| Participating in the ARC Cultural Research Network workshop are (from... Participating in the ARC Cultural Research Network workshop are (from left) Associate Professor Jeff Klenotic, Dr Andrew Gorman-Murray, Dr Kate Bowles and Dr Sarah Elwood |
How the fascinating new world of GIS has infiltrated popular culture
18 Mar 2008 | Bernie Goldie
A researcher who uses mapping technology to encourage people in inner-city deprived areas to communicate what they like and dislike about their neighbourhoods and a historian who uses Geographical Information Systems (GIS) to map the history of cinemas in the United States have joined a high profile list of presenters at a special workshop at the University of Wollongong being held over 17-18 March.
GIS are basically computer platforms for mapping and analysing any kind of information. They cover everything from GoogleEarth to NatSav systems in cars and mobile phones, to more advanced research applications mapping everything from coastal erosion to census data on ethnicity to public perceptions of crime and liveability.
Participating in the Australian Research Council (ARC) Cultural Research Network workshop are academics in history, media and communication studies, geography, agricultural sciences and gender studies from the US and Australia.
Dr Sarah Elwood from the University of Washington, Seattle, uses GIS working with urban poor communities to encourage these people in inner-city deprived areas to communicate what they like and dislike about their neighbourhoods – and what could be improved.
Associate Professor Jeff Klenotic from the University of New Hampshire is a historian using GIS to map the history of cinemas in the United States. He has mapped where and when cinemas opened and closed, who attended them and how people got to the movies before the age of the motor car. In regard to cinema attendance, there is a sideline story about segregation in the United States and which cinemas were ‘white’ or ‘black’.

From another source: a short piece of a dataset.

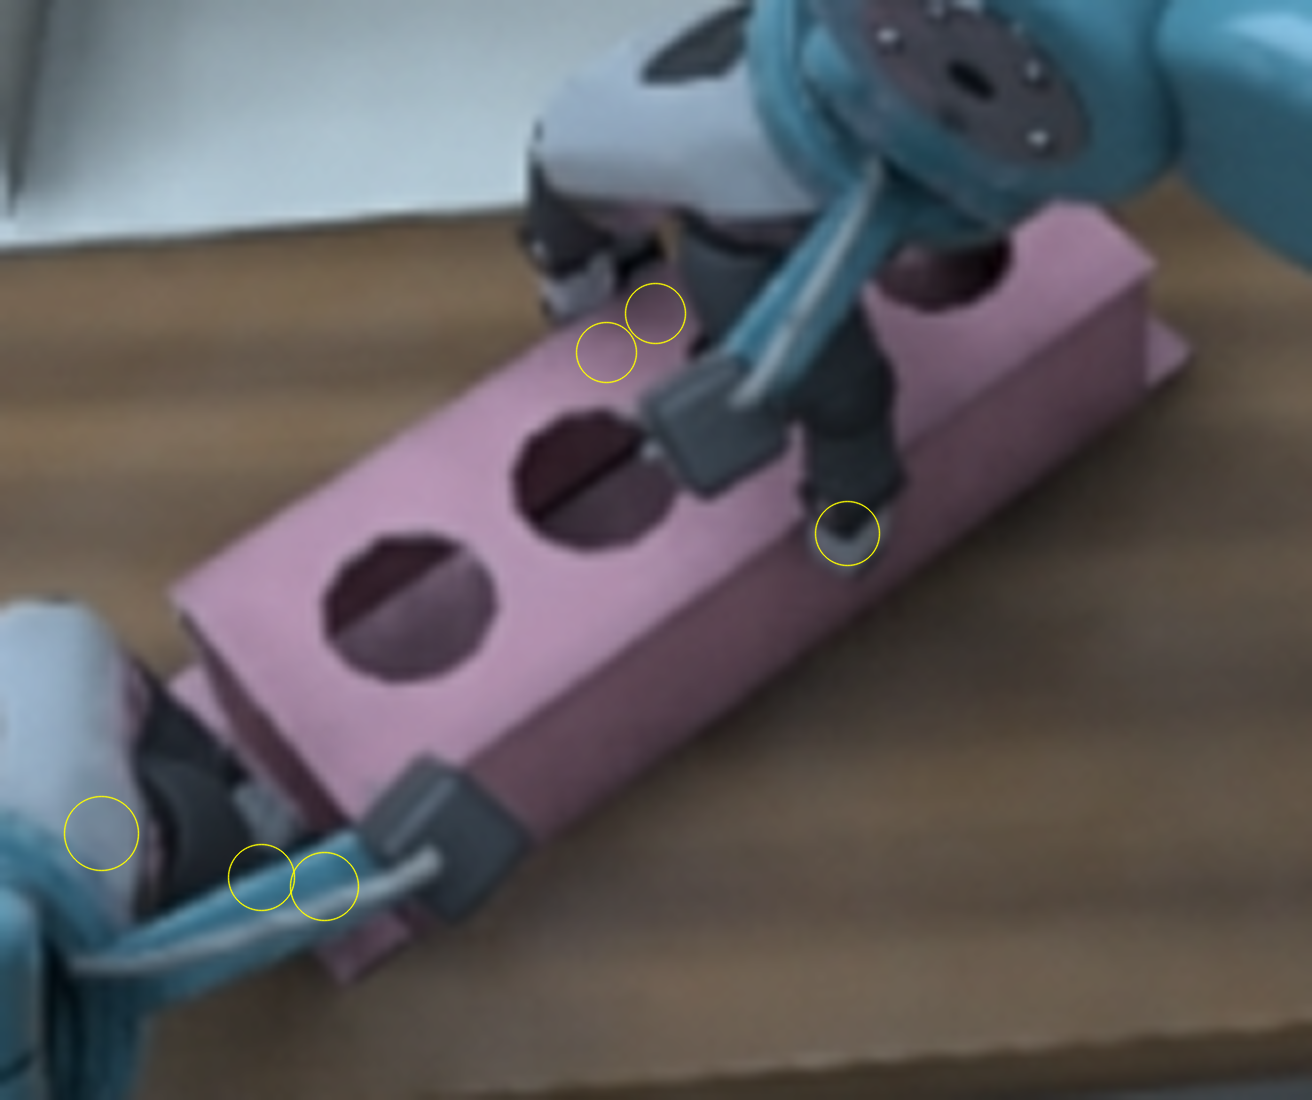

UOW’s Dr Kate Bowles is another participant whose research interests are in the history of cinema-going in Australia. She is part of an interdisciplinary research team awarded an Australian Research Council grant entitled “Mapping the movies: the changing nature of Australia’s cinema circuits and their audiences 1956-1984”.
A third US visitor is Professor Robert Allen who is the James Logan Godfrey Distinguished Professor of American Studies, History and Communication Studies at the University of North Carolina. His work has ranged across film history, media history, the history of American popular entertainment, and television studies.